Rich Hallett’s job today is collecting leaves from the tops of trees—and he has an unusual way of doing it.
He has an eight-foot-tall sling shot. He’s shooting a bean bag connected to a nylon string 30 feet in the air towards the branches of a Willow oak tree. But he keeps missing his target.
When he finally nails it—if he finally nails it—the bag will dangle over a branch.
He pulls on the string and sends a clump of leaves falling down.
It’s his first shot of the season. He’s still working out the kinks. “Hopefully we’ll get back on our game,” Hallett says.
Hallett is a research ecologist with the U.S. Forest Service. He needs the leaves to test chloropyhll levels. He wants to measure the tree’s photosynthetic capacity—how much energy it's producing. It’ll give him an idea about how healthy this tree is.
Today, he’s testing leaves at the Frank M. Charles Memorial Park. It’s just a 10-minute walk from JFK airport in Queens. You can watch the planes take off from just across the bay.
Hallett used to study rural forests. He’d hike through the backcountry, sampling trees in remote places like Alaska’s Tongass National Park and the Green Mountains in Vermont. The trees there can get much taller than this 61-foot willow oak. Sampling those leaves requires a little more precision.
“The most efficient way method is a shotgun. So we used a 12-gauge shotgun. We used No. 4 birdshot. And we used steel shot and never lead,” Hallett says. “And obviously, the shotgun is not appropriate for Queens.”
Queens might seem like an unlikely place for a forester, but Hallett says trees in the city are fascinating because they have to outperform their country counterparts.
“Working with trees in the city and realizing we expect more from the trees,” he says. “They have to be harder working than the trees in our forests and mountains. They have to put up with soils that are man-made that they didn’t evolve growing in, they have harsh conditions—chemistry, exhaust from cars, and just a lot of stress.”
Hallett’s goal is to create an urban forest, getting trees to grow among the concrete and skyscrapers of New York City. In the past, the city had two different categories for trees: it was either dead or alive. Hallett and fellow ecologist Nancy Sonti are collecting detailed data to get a clear picture of how tough city living is impacting these trees.

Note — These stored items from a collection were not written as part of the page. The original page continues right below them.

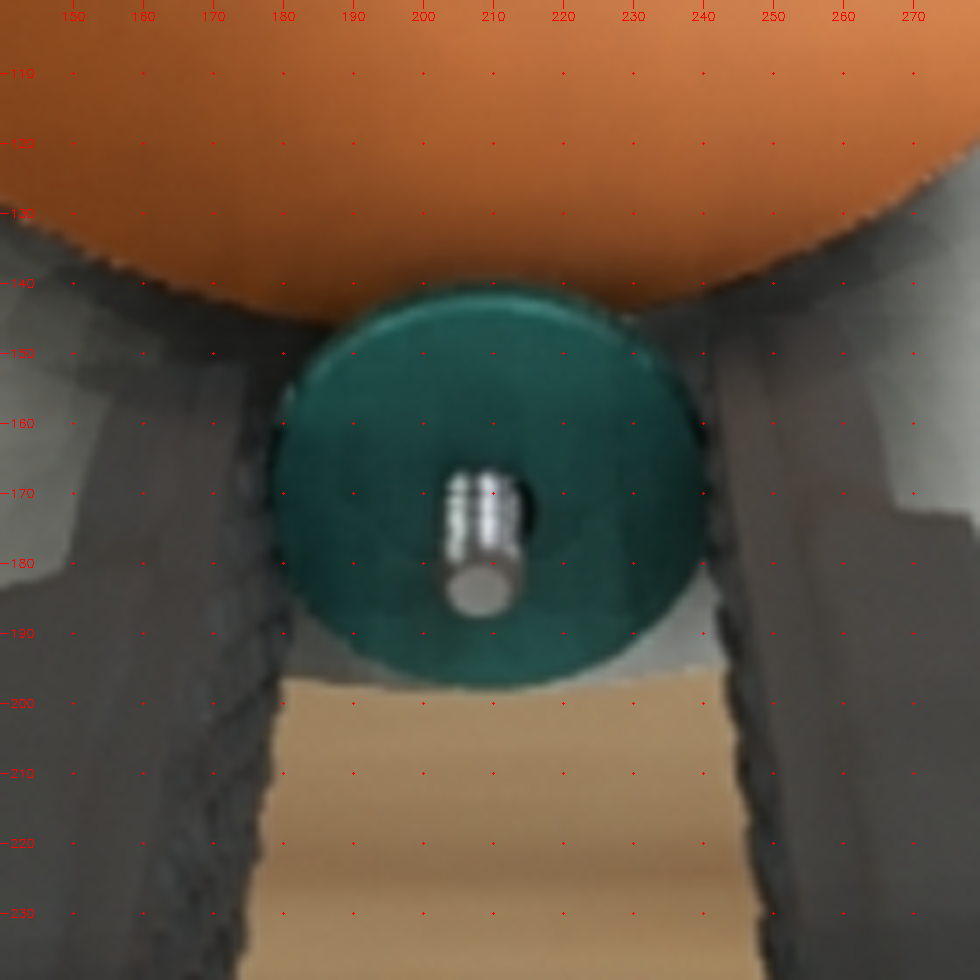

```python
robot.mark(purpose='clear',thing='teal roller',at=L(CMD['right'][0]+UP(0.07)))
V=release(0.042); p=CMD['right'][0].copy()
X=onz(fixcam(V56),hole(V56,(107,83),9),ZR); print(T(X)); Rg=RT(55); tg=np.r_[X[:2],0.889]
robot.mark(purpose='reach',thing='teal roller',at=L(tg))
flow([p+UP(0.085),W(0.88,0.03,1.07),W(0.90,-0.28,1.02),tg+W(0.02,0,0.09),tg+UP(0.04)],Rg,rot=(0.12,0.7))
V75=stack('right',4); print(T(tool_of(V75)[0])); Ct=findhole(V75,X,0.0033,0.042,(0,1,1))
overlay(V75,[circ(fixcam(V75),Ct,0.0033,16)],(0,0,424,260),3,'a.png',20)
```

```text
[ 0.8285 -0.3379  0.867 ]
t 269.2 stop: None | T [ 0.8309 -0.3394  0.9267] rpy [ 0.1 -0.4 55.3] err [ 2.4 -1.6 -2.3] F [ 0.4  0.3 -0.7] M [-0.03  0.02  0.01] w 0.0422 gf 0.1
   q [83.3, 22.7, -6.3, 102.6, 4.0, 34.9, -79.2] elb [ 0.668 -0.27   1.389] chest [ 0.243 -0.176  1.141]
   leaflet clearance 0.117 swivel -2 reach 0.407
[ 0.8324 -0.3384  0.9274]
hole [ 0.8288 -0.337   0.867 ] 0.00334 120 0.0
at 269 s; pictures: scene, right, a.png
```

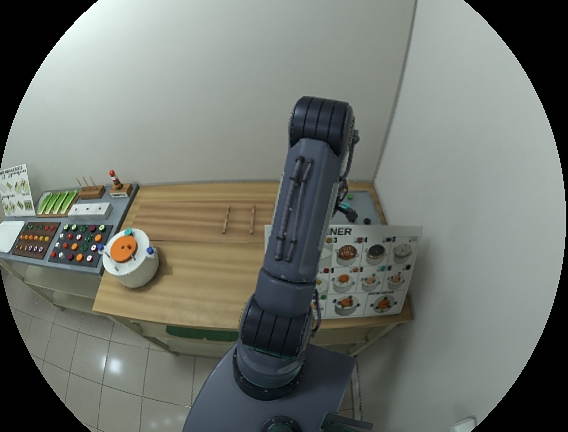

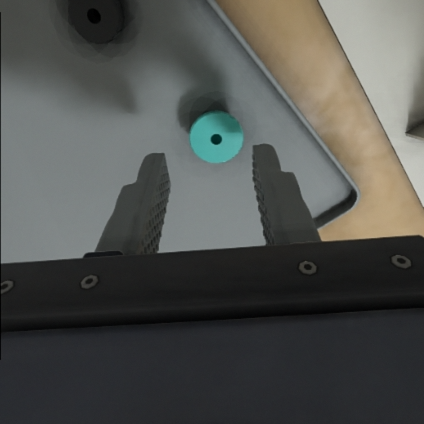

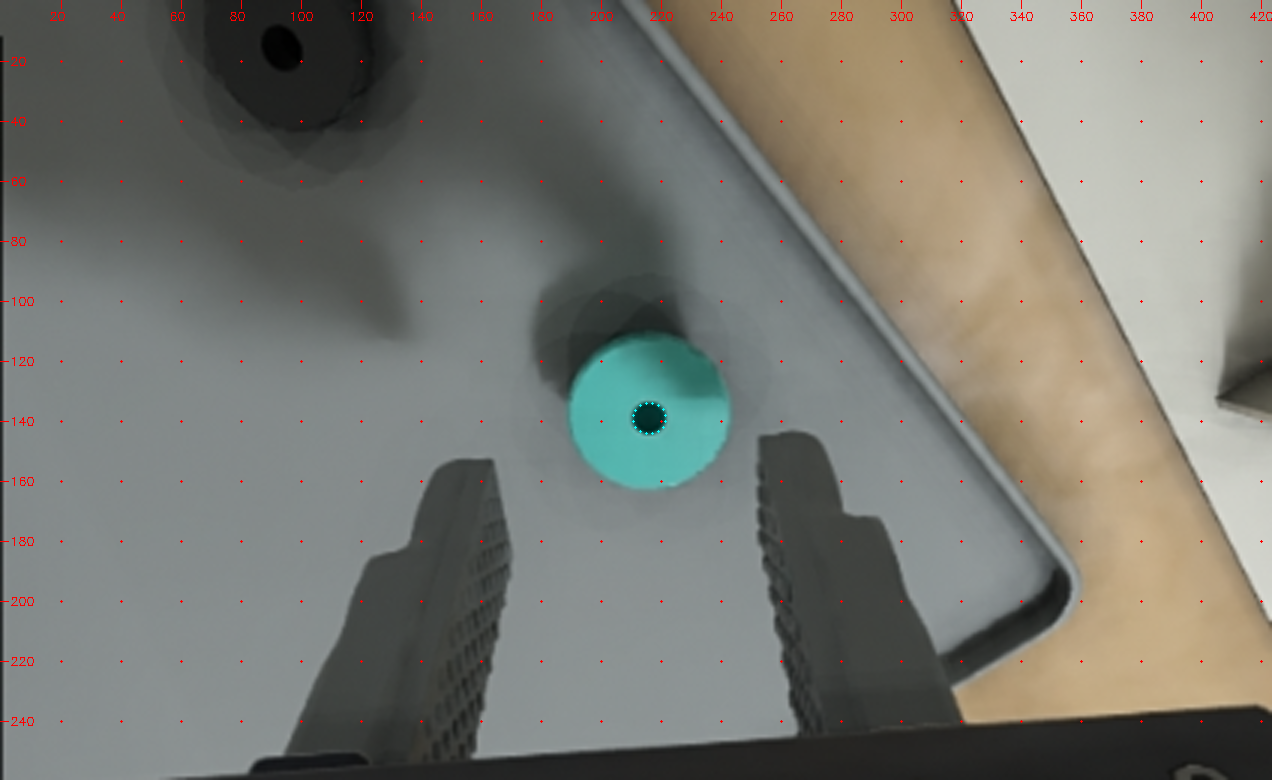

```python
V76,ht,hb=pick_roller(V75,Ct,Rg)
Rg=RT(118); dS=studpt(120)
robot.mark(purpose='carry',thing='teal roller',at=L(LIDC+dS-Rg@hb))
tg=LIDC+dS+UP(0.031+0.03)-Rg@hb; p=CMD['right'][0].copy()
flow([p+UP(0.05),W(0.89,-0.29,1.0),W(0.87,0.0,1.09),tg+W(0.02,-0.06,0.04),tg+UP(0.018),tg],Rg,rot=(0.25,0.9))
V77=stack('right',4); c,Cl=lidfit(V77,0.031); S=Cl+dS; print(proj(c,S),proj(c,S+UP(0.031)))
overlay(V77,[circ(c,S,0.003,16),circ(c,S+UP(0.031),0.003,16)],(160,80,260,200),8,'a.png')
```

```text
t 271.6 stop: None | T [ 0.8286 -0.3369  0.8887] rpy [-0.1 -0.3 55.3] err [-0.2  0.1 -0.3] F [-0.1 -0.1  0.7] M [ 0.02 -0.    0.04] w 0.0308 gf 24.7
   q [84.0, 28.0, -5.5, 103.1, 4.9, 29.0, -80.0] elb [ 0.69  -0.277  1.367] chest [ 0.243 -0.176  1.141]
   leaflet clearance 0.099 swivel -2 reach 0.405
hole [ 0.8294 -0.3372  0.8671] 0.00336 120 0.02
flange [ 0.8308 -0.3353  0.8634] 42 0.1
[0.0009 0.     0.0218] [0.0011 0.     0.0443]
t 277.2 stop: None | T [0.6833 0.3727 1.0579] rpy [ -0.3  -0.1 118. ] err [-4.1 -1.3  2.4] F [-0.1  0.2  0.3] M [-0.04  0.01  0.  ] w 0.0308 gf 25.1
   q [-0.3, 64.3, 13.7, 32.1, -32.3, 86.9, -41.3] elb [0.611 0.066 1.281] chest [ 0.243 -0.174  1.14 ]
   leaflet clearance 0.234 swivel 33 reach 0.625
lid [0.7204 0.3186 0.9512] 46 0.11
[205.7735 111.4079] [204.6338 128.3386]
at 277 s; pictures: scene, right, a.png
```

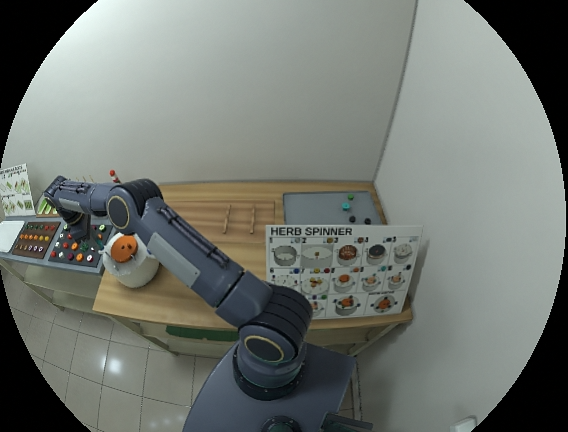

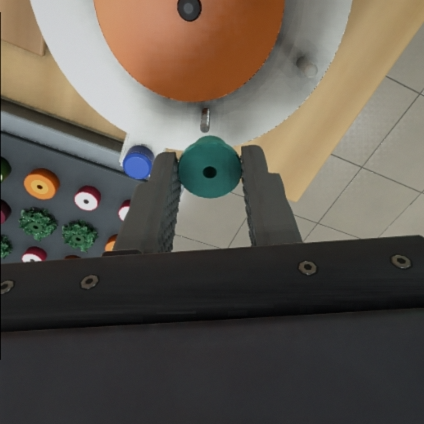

“We’re working to quantify that information to truly understand how trees interact with air quality with greenhouse gas emissions, storm water capture in tree pits, and just general hydrology,” says Sonti.
New York City officials are also interested in that data. Trees soak up harmful greenhouse gas emissions and help offset the “urban heat island” effect.
You might have experienced this effect. On a summer night, have you ever stepped onto the pavement and felt like the air is warmer? That warmth comes from the heat that streets, buildings,and sidewalks have soaked up during the day. At night, all those structures release the heat. That leads to warmer temperatures, higher air pollution levels and increased energy use.
It’s one reason for the city-wide campaign to plant one million trees over the next decade.
Hallett and Sonti are studying "street trees"—that’s the technical name for the trees you see growing out of the sidewalks. Oak, maple, black cherry and gingko are some of the common species in the city.
We’re standing at the base of a red maple that was flooded by Hurricane Sandy. It looks like it's in good shape. But to really find out how stessed this tree is, they need to look at different indicators like leaf discoloration, twig growth and photosynthetic capacity.
That’s brings us back to the leaves that Hallett was pulling off of the trees.
“Based upon these numbers so far, this tree is not performing very well,” he says. “This is surprising. I would have expected it to be better. I’m still leaning towards a recovery scenario for that tree, but maybe that’s because I’m an optimist.”
They’re not sure exactly why this tree isn’t doing better. It could be that they’re measuring it a few months earlier than last year or maybe the harsh winter weather took its toll. They’ll keep measuring it each year to find out.
And even if this tree doesn’t make it, but there’s a bigger vision beyond individual street trees. New York City still has 100,000 more trees to plant to reach that million-tree goal.
“It’s nice to have some more equality on the distribution of our street tree population at least,” says Sonti. “A lot of those trees are still very small and as they mature i think it really will change the face of our urban forest.”
Ecologists like Rich Hallett and Nancy Sonti are just piecing together how complicated that urban forest ecosystem really is. And what they learn today, could help change the concrete jungle into something…a little greener.